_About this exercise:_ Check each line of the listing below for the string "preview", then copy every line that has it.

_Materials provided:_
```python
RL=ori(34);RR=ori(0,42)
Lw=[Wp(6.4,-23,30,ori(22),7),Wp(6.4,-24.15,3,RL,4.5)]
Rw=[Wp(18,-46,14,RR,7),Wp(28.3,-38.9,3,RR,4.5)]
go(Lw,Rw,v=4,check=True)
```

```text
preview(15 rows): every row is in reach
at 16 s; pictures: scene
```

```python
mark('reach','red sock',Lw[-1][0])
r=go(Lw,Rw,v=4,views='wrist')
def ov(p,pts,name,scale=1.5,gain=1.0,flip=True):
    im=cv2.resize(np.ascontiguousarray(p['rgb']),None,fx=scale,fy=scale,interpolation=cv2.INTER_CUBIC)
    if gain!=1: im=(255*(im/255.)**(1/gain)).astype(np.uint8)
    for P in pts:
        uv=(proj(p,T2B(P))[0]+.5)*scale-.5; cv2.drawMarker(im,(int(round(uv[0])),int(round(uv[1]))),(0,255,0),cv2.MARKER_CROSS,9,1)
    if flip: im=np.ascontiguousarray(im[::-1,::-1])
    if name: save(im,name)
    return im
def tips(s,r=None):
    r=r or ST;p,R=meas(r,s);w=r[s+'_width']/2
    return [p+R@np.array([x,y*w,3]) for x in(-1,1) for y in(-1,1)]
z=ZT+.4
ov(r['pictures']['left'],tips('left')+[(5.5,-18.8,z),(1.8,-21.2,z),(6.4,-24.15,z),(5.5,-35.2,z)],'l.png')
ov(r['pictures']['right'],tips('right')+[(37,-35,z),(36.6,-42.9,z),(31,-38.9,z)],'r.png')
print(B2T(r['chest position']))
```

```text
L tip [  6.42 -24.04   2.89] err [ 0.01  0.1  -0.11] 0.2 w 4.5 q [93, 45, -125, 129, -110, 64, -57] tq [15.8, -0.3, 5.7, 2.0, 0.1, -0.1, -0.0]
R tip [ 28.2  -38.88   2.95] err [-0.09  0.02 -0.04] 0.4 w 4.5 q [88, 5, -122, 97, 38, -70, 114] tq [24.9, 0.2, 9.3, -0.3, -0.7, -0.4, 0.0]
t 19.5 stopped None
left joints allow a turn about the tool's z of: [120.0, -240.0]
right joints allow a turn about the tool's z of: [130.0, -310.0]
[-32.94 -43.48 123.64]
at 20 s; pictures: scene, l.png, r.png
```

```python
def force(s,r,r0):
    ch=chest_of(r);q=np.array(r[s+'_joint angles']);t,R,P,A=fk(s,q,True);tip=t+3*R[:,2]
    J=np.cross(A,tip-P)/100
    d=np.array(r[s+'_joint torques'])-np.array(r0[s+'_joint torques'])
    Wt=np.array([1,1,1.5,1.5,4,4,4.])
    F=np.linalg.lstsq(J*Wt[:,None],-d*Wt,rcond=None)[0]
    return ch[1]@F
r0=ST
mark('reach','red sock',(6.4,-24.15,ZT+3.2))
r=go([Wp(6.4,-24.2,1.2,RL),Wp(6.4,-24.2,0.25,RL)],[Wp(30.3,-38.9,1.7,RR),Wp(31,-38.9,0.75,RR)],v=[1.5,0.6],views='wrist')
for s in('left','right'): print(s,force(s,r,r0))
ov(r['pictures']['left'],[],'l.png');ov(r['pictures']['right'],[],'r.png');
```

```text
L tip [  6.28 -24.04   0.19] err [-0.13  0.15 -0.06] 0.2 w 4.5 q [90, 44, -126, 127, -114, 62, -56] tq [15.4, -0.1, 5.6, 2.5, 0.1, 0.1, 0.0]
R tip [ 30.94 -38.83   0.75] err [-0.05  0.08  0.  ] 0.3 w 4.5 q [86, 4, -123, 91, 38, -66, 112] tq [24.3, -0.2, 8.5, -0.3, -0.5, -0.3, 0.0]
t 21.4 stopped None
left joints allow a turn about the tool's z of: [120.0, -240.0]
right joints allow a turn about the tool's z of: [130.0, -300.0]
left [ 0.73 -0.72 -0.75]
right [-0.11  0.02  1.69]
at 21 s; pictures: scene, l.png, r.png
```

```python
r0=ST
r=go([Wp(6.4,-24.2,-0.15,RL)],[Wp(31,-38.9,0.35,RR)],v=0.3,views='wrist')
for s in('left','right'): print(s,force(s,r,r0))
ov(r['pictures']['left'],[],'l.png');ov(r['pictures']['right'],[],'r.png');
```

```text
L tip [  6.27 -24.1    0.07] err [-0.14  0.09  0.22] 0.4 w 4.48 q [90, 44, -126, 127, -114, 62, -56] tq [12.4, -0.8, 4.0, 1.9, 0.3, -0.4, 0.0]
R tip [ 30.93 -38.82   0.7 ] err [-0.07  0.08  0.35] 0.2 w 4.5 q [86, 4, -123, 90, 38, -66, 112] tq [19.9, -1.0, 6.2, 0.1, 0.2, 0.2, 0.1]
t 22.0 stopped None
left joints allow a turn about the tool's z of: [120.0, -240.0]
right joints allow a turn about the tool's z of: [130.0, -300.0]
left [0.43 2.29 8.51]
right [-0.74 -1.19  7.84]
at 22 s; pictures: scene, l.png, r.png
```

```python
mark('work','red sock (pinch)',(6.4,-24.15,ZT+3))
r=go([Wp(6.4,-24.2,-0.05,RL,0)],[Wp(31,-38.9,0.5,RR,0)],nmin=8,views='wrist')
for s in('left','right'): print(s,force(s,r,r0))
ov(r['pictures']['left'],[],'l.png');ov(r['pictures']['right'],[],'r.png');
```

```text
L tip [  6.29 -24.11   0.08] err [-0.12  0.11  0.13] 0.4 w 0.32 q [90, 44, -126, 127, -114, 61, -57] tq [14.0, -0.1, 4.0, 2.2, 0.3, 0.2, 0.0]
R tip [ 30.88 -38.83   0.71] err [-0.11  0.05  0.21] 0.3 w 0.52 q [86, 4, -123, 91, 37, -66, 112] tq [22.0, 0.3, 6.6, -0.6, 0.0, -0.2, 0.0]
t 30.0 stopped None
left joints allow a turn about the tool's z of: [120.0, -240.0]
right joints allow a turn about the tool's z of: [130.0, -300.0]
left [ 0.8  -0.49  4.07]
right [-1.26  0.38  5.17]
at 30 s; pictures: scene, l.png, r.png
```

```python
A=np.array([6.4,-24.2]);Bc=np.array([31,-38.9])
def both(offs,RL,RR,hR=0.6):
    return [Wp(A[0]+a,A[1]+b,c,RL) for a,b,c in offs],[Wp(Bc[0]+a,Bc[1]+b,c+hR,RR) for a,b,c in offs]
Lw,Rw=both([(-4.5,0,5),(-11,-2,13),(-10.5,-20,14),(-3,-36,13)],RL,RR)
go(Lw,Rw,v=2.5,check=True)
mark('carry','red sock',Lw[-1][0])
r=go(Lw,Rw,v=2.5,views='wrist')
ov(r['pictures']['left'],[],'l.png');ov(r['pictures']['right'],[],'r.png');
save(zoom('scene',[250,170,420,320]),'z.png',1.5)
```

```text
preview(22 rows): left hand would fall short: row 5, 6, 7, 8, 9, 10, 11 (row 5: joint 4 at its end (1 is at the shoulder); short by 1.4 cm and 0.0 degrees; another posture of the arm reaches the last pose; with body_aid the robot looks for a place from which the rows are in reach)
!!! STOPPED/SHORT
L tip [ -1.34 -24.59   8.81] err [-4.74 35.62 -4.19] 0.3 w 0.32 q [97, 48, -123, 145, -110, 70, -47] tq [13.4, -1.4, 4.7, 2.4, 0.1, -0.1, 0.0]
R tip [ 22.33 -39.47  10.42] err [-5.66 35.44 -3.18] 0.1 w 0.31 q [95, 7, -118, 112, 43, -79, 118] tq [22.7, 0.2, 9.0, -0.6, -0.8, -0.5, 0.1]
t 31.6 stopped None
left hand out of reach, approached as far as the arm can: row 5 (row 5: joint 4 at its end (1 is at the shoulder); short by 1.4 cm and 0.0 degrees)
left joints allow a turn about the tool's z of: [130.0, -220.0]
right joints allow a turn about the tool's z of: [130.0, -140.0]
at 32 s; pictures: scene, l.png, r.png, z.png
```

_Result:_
preview(15 rows): every row is in reach
preview(22 rows): left hand would fall short: row 5, 6, 7, 8, 9, 10, 11 (row 5: joint 4 at its end (1 is at the shoulder); short by 1.4 cm and 0.0 degrees; another posture of the arm reaches the last pose; with body_aid the robot looks for a place from which the rows are in reach)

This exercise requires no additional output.